Quasi-Monte Carlo Methods Matrix Computations Markov Chains Quasirandom Sequences
Issue Date:
2010
Publisher:
Institute of Mathematics and Informatics Bulgarian Academy of Sciences
Citation:
Serdica Journal of Computing, Vol. 4, No 1, (2010), 57p-72p
Abstract:
We present quasi-Monte Carlo analogs of Monte Carlo methods
for some linear algebra problems: solving systems of linear equations,
computing extreme eigenvalues, and matrix inversion. Reformulating the
problems as solving integral equations with a special kernels and domains
permits us to analyze the quasi-Monte Carlo methods with bounds from
numerical integration.
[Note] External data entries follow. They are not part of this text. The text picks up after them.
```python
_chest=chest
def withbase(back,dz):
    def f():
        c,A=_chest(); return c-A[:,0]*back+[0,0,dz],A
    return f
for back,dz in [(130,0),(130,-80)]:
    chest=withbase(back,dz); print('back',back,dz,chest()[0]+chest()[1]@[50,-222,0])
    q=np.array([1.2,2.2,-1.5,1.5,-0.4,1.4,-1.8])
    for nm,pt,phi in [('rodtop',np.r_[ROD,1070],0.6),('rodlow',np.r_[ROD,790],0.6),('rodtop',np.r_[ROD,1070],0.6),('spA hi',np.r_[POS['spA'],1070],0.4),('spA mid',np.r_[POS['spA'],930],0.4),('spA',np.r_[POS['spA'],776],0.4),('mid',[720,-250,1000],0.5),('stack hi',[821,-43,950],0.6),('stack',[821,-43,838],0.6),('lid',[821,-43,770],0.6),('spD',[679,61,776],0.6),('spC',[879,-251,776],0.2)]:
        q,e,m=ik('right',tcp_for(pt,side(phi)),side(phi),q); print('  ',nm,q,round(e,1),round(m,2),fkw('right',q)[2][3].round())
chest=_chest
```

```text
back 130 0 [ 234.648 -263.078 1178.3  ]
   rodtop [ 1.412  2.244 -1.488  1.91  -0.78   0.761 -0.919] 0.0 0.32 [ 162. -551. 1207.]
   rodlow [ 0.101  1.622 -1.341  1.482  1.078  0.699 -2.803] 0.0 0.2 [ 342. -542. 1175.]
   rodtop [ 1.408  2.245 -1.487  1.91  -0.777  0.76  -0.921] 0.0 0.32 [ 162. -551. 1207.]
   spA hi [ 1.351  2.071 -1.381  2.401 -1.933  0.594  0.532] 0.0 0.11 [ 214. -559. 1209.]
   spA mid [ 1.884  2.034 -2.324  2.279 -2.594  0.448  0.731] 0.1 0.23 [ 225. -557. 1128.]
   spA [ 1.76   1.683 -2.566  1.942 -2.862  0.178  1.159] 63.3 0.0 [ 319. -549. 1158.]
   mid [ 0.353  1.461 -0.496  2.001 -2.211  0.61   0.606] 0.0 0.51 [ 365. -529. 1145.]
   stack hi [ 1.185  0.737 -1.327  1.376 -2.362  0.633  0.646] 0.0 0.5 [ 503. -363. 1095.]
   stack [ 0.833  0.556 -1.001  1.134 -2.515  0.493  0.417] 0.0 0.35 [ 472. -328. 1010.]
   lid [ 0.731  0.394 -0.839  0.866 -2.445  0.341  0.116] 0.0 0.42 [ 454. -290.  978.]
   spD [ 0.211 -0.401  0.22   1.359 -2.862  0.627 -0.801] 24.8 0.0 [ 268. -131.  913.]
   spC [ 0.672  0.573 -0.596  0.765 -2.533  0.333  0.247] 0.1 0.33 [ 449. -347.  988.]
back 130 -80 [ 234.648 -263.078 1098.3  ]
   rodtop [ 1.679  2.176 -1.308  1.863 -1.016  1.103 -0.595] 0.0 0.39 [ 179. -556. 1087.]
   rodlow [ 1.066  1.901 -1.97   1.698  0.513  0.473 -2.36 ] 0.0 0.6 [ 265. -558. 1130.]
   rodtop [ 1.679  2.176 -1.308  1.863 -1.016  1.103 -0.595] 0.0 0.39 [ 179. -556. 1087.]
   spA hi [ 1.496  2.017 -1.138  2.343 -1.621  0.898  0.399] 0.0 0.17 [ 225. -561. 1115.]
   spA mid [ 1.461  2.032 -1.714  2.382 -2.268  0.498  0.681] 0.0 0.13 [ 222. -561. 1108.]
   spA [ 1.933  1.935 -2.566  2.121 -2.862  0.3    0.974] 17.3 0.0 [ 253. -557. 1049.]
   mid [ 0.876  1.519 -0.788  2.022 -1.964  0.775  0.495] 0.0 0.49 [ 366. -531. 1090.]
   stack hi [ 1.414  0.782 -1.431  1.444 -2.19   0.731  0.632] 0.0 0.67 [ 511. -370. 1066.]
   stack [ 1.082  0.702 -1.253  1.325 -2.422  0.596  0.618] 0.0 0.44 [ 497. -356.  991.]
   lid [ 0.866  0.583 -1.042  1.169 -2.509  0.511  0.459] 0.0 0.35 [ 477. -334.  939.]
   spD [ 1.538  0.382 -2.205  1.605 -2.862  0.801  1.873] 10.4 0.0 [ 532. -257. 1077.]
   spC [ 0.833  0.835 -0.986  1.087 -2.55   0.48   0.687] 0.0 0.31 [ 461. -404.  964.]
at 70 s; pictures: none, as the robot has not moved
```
Standard Monte Carlo methods for integration provide
a convergence rate of O(N^(−1/2)) using N samples. Quasi-Monte Carlo
methods use quasirandom sequences with the resulting convergence rate for
numerical integration as good as O((logN)^k)N^(−1)). We have shown theoretically
and through numerical tests that the use of quasirandom sequences
improves both the magnitude of the error and the convergence rate of the
considered Monte Carlo methods. We also analyze the complexity of considered
quasi-Monte Carlo algorithms and compare them to the complexity
of the analogous Monte Carlo and deterministic algorithms.